Simon H. answered • 05/26/21
UF Dual Degree Engineer Tutoring in Math/SAT
a)To find the largest and smallest number of bacteria we take the derivative dN/dt to find the rate of change in number of bacteria. Using the chain rule, we find that:
dN/dt=-(400t-4000)e^(-t/10)
A minimum or maximum occurs when dN/dt=0, so set dN/dt=0 and solve for t. Looking at the interior of the first parentheses it is clear dN/dt=0 if t=10.
Now we must determine if this is a minimum or a maximum. Taking the derivative again we find
d2N/dt2= (40t-800)e^-(t/10)
Inputting t=10 we find that d2N/dt2 is a negative number. A negative number means that at t=10, the slope of the equation is decreasing. This indicates that this number is a maximum.
If the slope were increasing, that means the actual value N in the original equation would continue to increase as t increased, indicating a minimum.
Knowing t=10 is a maximum plug into the original equation to find N=134,715.

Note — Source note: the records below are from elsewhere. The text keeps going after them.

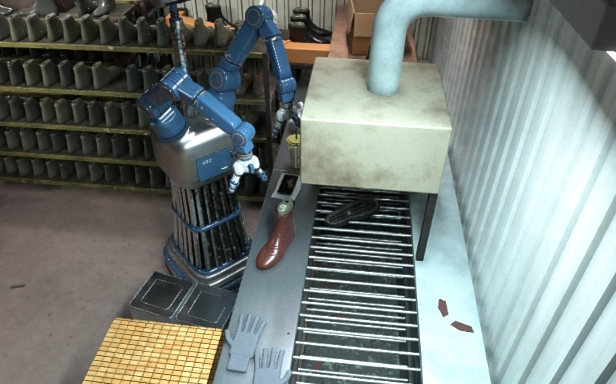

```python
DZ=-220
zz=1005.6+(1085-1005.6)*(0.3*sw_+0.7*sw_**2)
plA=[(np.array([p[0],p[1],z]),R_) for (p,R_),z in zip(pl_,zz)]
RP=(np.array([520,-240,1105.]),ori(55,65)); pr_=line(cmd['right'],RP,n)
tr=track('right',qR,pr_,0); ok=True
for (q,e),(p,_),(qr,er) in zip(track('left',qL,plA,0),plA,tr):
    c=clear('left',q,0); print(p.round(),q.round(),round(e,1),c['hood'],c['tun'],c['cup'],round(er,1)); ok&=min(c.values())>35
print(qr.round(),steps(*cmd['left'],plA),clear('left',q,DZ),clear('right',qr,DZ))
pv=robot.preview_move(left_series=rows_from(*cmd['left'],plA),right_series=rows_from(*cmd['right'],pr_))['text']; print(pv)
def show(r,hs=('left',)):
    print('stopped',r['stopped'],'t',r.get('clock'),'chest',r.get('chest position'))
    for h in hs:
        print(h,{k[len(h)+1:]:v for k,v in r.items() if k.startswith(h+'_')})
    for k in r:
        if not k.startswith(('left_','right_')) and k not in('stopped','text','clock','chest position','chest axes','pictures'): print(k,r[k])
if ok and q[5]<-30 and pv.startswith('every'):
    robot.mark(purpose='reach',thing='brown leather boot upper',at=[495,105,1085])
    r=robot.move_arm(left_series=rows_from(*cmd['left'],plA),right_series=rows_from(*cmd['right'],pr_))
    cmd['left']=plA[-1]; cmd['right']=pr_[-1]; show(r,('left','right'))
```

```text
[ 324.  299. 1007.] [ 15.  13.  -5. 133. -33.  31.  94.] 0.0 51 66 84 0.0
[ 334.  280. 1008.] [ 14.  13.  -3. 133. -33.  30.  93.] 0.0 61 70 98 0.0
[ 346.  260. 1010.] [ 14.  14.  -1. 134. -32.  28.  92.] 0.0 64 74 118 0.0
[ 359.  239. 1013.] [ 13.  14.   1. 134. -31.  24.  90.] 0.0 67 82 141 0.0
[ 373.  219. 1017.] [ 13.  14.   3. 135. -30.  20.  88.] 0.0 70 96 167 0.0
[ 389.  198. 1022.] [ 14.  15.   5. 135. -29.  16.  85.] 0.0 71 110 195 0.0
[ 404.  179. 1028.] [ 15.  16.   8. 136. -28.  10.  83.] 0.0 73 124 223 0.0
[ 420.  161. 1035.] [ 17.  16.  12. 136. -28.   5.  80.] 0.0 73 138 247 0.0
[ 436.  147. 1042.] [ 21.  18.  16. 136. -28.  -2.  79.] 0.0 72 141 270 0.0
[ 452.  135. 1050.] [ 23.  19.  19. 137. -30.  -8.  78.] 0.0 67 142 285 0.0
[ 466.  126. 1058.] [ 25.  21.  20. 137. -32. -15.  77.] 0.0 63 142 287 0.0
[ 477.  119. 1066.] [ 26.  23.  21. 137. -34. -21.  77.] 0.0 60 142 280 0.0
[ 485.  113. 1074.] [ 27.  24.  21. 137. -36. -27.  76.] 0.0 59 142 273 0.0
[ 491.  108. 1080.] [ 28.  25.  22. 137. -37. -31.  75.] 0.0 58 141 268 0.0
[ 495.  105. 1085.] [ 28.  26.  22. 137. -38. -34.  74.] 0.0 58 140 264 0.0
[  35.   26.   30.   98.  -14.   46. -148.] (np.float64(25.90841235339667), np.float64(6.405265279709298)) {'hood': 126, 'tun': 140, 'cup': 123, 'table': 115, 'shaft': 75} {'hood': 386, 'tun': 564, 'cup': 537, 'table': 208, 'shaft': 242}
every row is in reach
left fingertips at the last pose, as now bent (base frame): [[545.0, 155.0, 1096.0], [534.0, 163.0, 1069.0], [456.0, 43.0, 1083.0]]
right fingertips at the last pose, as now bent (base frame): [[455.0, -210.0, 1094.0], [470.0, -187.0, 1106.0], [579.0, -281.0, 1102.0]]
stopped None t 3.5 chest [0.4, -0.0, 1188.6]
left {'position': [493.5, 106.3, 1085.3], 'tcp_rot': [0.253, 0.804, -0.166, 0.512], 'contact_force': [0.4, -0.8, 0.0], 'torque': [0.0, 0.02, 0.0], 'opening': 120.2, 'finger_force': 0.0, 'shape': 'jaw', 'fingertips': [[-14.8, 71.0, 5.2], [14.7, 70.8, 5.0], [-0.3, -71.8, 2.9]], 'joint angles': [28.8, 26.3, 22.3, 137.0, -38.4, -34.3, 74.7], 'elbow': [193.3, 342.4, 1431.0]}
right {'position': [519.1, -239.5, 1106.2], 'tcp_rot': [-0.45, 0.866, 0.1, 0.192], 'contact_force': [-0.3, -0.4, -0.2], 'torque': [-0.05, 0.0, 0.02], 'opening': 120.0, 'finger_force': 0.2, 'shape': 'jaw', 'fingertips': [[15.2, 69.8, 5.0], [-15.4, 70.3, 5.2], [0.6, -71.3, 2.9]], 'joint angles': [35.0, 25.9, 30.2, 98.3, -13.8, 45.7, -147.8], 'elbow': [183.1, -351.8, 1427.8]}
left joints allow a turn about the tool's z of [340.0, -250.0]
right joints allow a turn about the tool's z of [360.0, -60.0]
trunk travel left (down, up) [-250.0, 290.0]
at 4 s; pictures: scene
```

To find the smallest number of bacteria we must go back to the dN/dt term. Looking at the time interval 0<=t<=100, we can see that no other times in this range will result in dN/dt =0.
Below t=10 we know that the number N is increasing because the slope is always positive beneath this point. Above t=10 we can see that the number N is decreasing because the slope always negative above this point. (NOTE: e^-(t/10) is always positive). This means that the two ends will have the relative minimums for the original equation.

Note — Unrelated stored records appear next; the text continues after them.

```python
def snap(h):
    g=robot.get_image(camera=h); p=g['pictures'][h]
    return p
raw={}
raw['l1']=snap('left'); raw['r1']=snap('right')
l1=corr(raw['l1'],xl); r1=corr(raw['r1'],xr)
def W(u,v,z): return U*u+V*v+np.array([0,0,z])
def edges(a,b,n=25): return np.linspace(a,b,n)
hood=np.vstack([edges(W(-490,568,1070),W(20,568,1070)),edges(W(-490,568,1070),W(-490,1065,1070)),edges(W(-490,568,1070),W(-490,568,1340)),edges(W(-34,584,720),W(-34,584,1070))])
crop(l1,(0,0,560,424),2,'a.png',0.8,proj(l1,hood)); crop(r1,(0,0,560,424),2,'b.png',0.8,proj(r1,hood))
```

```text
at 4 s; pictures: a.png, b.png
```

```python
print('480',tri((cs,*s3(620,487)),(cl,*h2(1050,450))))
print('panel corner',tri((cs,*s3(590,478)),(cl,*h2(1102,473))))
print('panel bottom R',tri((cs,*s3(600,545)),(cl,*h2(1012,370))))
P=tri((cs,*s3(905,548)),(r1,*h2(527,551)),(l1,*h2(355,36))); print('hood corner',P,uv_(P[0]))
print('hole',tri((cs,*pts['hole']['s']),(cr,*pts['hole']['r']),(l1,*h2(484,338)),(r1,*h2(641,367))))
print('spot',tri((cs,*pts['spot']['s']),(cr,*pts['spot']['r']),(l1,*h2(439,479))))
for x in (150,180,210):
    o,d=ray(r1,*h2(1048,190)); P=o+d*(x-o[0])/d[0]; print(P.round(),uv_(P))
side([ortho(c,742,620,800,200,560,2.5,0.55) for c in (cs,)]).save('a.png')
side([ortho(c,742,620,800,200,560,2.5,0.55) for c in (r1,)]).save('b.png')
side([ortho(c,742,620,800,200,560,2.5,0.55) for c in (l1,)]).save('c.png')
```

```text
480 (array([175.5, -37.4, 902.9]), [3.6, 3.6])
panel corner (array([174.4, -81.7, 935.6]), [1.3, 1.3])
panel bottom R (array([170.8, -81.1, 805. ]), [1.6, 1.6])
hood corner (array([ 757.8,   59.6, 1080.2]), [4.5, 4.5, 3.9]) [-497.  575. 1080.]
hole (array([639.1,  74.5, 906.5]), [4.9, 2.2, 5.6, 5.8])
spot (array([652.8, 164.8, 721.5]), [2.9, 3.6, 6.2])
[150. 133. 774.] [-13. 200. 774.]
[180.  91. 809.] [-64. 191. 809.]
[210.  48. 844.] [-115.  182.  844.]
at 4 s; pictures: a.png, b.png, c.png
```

Calculate the values of N for both t=0 and t=100 to find
N=120000 @t=0 and N=120018.16 @t=100.
You can also come to this conclusion by simple inspection of the original equation. As stated before
e^-(t/10) is always positive. Therefore, if the value of t is above 0, the term te^(-t/10) term will always be positive and will always increase the value above the initial 120,000 (unless t->infinite).

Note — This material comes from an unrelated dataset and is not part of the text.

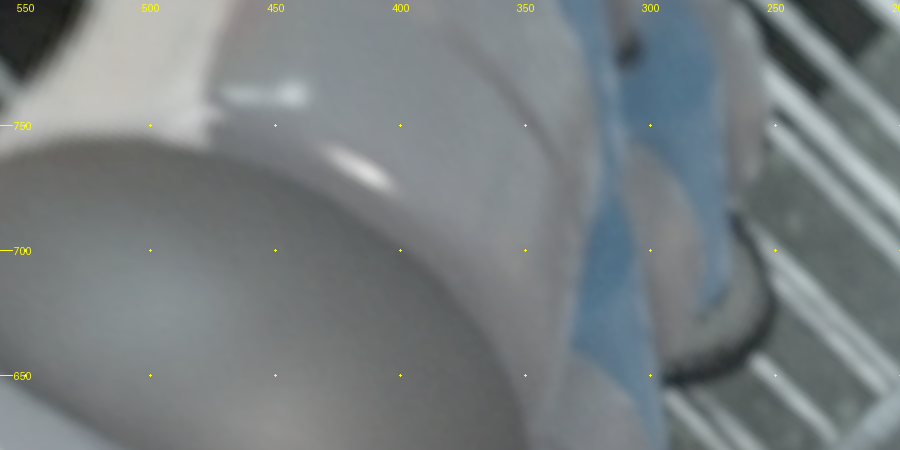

b) To find when the number of bacteria is decreasing most rapidly, we want the minimum slope. To do this we set d2N/dt2=0. Solving the second derivative we find that at t=20. To determine if this is the minimum or maximum we take the derivative once more
=−(4t−120)e^-(t/10). Plugging in t=20 we find that the value is positive. This indicates a minimum and thus the point where the number of bacteria is decreasing most rapidly.